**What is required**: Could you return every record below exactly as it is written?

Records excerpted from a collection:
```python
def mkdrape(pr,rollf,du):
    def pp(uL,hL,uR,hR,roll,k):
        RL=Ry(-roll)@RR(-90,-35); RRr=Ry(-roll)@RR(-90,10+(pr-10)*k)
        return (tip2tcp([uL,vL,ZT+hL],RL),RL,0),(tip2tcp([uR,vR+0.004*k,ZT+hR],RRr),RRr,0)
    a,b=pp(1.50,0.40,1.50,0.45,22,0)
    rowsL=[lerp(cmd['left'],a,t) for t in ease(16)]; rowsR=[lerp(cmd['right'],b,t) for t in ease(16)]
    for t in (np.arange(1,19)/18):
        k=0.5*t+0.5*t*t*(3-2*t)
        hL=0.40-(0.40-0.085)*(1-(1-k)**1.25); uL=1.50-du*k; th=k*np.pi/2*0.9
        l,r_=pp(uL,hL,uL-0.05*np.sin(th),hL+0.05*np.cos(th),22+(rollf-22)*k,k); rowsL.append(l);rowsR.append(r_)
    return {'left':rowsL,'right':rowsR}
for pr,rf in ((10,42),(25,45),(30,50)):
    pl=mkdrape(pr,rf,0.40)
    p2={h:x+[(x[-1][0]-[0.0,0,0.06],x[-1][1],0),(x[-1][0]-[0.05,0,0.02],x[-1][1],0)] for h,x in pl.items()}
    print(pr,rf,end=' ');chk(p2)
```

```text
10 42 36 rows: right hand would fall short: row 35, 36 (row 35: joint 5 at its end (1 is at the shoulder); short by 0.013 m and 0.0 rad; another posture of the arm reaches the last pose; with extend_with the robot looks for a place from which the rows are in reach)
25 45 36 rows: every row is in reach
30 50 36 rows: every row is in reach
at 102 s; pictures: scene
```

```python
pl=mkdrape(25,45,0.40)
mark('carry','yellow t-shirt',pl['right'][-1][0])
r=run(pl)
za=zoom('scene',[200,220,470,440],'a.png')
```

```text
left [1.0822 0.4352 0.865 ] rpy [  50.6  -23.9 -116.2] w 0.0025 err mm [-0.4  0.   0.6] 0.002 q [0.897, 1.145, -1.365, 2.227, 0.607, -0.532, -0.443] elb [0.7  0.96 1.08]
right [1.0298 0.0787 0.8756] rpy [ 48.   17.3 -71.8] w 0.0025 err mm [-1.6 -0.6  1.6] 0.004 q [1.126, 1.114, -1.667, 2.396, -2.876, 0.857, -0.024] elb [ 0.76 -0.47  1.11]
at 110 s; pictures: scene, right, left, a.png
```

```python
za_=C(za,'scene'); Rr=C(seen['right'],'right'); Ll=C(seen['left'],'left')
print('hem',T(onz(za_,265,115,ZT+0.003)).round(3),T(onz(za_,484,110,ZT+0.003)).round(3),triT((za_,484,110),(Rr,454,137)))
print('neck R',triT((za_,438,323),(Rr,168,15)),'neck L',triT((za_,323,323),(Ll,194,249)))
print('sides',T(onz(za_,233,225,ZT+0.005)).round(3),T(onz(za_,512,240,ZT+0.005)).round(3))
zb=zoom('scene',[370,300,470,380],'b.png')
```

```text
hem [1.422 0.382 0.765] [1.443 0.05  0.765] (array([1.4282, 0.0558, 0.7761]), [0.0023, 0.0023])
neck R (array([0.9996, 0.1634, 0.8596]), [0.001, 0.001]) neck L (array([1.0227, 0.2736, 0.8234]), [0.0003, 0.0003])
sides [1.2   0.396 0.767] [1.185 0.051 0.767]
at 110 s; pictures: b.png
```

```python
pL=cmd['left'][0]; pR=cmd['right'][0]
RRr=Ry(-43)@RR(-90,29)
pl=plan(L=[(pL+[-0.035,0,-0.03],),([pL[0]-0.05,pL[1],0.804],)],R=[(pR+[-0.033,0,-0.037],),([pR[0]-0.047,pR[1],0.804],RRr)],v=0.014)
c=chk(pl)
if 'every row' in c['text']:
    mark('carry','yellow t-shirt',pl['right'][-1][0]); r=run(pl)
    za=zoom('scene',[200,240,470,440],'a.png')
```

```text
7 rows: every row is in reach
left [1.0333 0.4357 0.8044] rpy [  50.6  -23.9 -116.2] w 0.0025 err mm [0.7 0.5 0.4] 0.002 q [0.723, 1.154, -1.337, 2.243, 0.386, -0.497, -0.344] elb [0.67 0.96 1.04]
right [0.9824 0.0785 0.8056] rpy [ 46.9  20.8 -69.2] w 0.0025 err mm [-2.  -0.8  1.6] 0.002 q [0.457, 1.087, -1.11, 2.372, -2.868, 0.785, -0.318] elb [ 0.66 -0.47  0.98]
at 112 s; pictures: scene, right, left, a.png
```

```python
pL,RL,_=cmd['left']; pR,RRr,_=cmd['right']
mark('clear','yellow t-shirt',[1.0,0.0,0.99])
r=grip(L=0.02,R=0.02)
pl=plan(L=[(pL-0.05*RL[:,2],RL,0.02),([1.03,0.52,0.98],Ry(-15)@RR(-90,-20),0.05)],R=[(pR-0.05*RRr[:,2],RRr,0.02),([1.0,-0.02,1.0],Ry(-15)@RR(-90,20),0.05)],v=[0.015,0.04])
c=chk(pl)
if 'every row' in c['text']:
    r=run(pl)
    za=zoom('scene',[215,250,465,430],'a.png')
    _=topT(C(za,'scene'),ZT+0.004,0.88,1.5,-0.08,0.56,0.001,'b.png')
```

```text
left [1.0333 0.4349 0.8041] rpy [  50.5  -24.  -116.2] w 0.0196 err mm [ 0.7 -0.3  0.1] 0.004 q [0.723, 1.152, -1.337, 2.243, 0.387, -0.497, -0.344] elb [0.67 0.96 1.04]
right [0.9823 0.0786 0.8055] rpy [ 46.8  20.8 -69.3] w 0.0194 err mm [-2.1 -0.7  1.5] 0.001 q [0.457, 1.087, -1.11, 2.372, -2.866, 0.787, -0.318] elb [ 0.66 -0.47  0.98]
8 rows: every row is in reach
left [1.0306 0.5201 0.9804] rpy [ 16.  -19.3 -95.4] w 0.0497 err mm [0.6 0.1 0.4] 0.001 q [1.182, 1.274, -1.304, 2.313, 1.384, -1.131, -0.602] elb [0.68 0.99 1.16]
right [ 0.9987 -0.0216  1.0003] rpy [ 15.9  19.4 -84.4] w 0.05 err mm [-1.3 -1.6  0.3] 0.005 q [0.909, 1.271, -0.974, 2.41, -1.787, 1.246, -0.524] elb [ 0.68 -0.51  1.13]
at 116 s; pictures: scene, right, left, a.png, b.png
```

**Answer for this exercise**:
```python
def mkdrape(pr,rollf,du):
    def pp(uL,hL,uR,hR,roll,k):
        RL=Ry(-roll)@RR(-90,-35); RRr=Ry(-roll)@RR(-90,10+(pr-10)*k)
        return (tip2tcp([uL,vL,ZT+hL],RL),RL,0),(tip2tcp([uR,vR+0.004*k,ZT+hR],RRr),RRr,0)
    a,b=pp(1.50,0.40,1.50,0.45,22,0)
    rowsL=[lerp(cmd['left'],a,t) for t in ease(16)]; rowsR=[lerp(cmd['right'],b,t) for t in ease(16)]
    for t in (np.arange(1,19)/18):
        k=0.5*t+0.5*t*t*(3-2*t)
        hL=0.40-(0.40-0.085)*(1-(1-k)**1.25); uL=1.50-du*k; th=k*np.pi/2*0.9
        l,r_=pp(uL,hL,uL-0.05*np.sin(th),hL+0.05*np.cos(th),22+(rollf-22)*k,k); rowsL.append(l);rowsR.append(r_)
    return {'left':rowsL,'right':rowsR}
for pr,rf in ((10,42),(25,45),(30,50)):
    pl=mkdrape(pr,rf,0.40)
    p2={h:x+[(x[-1][0]-[0.0,0,0.06],x[-1][1],0),(x[-1][0]-[0.05,0,0.02],x[-1][1],0)] for h,x in pl.items()}
    print(pr,rf,end=' ');chk(p2)
```

```text
10 42 36 rows: right hand would fall short: row 35, 36 (row 35: joint 5 at its end (1 is at the shoulder); short by 0.013 m and 0.0 rad; another posture of the arm reaches the last pose; with extend_with the robot looks for a place from which the rows are in reach)
25 45 36 rows: every row is in reach
30 50 36 rows: every row is in reach
at 102 s; pictures: scene
```

```python
pl=mkdrape(25,45,0.40)
mark('carry','yellow t-shirt',pl['right'][-1][0])
r=run(pl)
za=zoom('scene',[200,220,470,440],'a.png')
```

```text
left [1.0822 0.4352 0.865 ] rpy [  50.6  -23.9 -116.2] w 0.0025 err mm [-0.4  0.   0.6] 0.002 q [0.897, 1.145, -1.365, 2.227, 0.607, -0.532, -0.443] elb [0.7  0.96 1.08]
right [1.0298 0.0787 0.8756] rpy [ 48.   17.3 -71.8] w 0.0025 err mm [-1.6 -0.6  1.6] 0.004 q [1.126, 1.114, -1.667, 2.396, -2.876, 0.857, -0.024] elb [ 0.76 -0.47  1.11]
at 110 s; pictures: scene, right, left, a.png
```

```python
za_=C(za,'scene'); Rr=C(seen['right'],'right'); Ll=C(seen['left'],'left')
print('hem',T(onz(za_,265,115,ZT+0.003)).round(3),T(onz(za_,484,110,ZT+0.003)).round(3),triT((za_,484,110),(Rr,454,137)))
print('neck R',triT((za_,438,323),(Rr,168,15)),'neck L',triT((za_,323,323),(Ll,194,249)))
print('sides',T(onz(za_,233,225,ZT+0.005)).round(3),T(onz(za_,512,240,ZT+0.005)).round(3))
zb=zoom('scene',[370,300,470,380],'b.png')
```

```text
hem [1.422 0.382 0.765] [1.443 0.05  0.765] (array([1.4282, 0.0558, 0.7761]), [0.0023, 0.0023])
neck R (array([0.9996, 0.1634, 0.8596]), [0.001, 0.001]) neck L (array([1.0227, 0.2736, 0.8234]), [0.0003, 0.0003])
sides [1.2   0.396 0.767] [1.185 0.051 0.767]
at 110 s; pictures: b.png
```

```python
pL=cmd['left'][0]; pR=cmd['right'][0]
RRr=Ry(-43)@RR(-90,29)
pl=plan(L=[(pL+[-0.035,0,-0.03],),([pL[0]-0.05,pL[1],0.804],)],R=[(pR+[-0.033,0,-0.037],),([pR[0]-0.047,pR[1],0.804],RRr)],v=0.014)
c=chk(pl)
if 'every row' in c['text']:
    mark('carry','yellow t-shirt',pl['right'][-1][0]); r=run(pl)
    za=zoom('scene',[200,240,470,440],'a.png')
```

```text
7 rows: every row is in reach
left [1.0333 0.4357 0.8044] rpy [  50.6  -23.9 -116.2] w 0.0025 err mm [0.7 0.5 0.4] 0.002 q [0.723, 1.154, -1.337, 2.243, 0.386, -0.497, -0.344] elb [0.67 0.96 1.04]
right [0.9824 0.0785 0.8056] rpy [ 46.9  20.8 -69.2] w 0.0025 err mm [-2.  -0.8  1.6] 0.002 q [0.457, 1.087, -1.11, 2.372, -2.868, 0.785, -0.318] elb [ 0.66 -0.47  0.98]
at 112 s; pictures: scene, right, left, a.png
```

```python
pL,RL,_=cmd['left']; pR,RRr,_=cmd['right']
mark('clear','yellow t-shirt',[1.0,0.0,0.99])
r=grip(L=0.02,R=0.02)
pl=plan(L=[(pL-0.05*RL[:,2],RL,0.02),([1.03,0.52,0.98],Ry(-15)@RR(-90,-20),0.05)],R=[(pR-0.05*RRr[:,2],RRr,0.02),([1.0,-0.02,1.0],Ry(-15)@RR(-90,20),0.05)],v=[0.015,0.04])
c=chk(pl)
if 'every row' in c['text']:
    r=run(pl)
    za=zoom('scene',[215,250,465,430],'a.png')
    _=topT(C(za,'scene'),ZT+0.004,0.88,1.5,-0.08,0.56,0.001,'b.png')
```

```text
left [1.0333 0.4349 0.8041] rpy [  50.5  -24.  -116.2] w 0.0196 err mm [ 0.7 -0.3  0.1] 0.004 q [0.723, 1.152, -1.337, 2.243, 0.387, -0.497, -0.344] elb [0.67 0.96 1.04]
right [0.9823 0.0786 0.8055] rpy [ 46.8  20.8 -69.3] w 0.0194 err mm [-2.1 -0.7  1.5] 0.001 q [0.457, 1.087, -1.11, 2.372, -2.866, 0.787, -0.318] elb [ 0.66 -0.47  0.98]
8 rows: every row is in reach
left [1.0306 0.5201 0.9804] rpy [ 16.  -19.3 -95.4] w 0.0497 err mm [0.6 0.1 0.4] 0.001 q [1.182, 1.274, -1.304, 2.313, 1.384, -1.131, -0.602] elb [0.68 0.99 1.16]
right [ 0.9987 -0.0216  1.0003] rpy [ 15.9  19.4 -84.4] w 0.05 err mm [-1.3 -1.6  0.3] 0.005 q [0.909, 1.271, -0.974, 2.41, -1.787, 1.246, -0.524] elb [ 0.68 -0.51  1.13]
at 116 s; pictures: scene, right, left, a.png, b.png
```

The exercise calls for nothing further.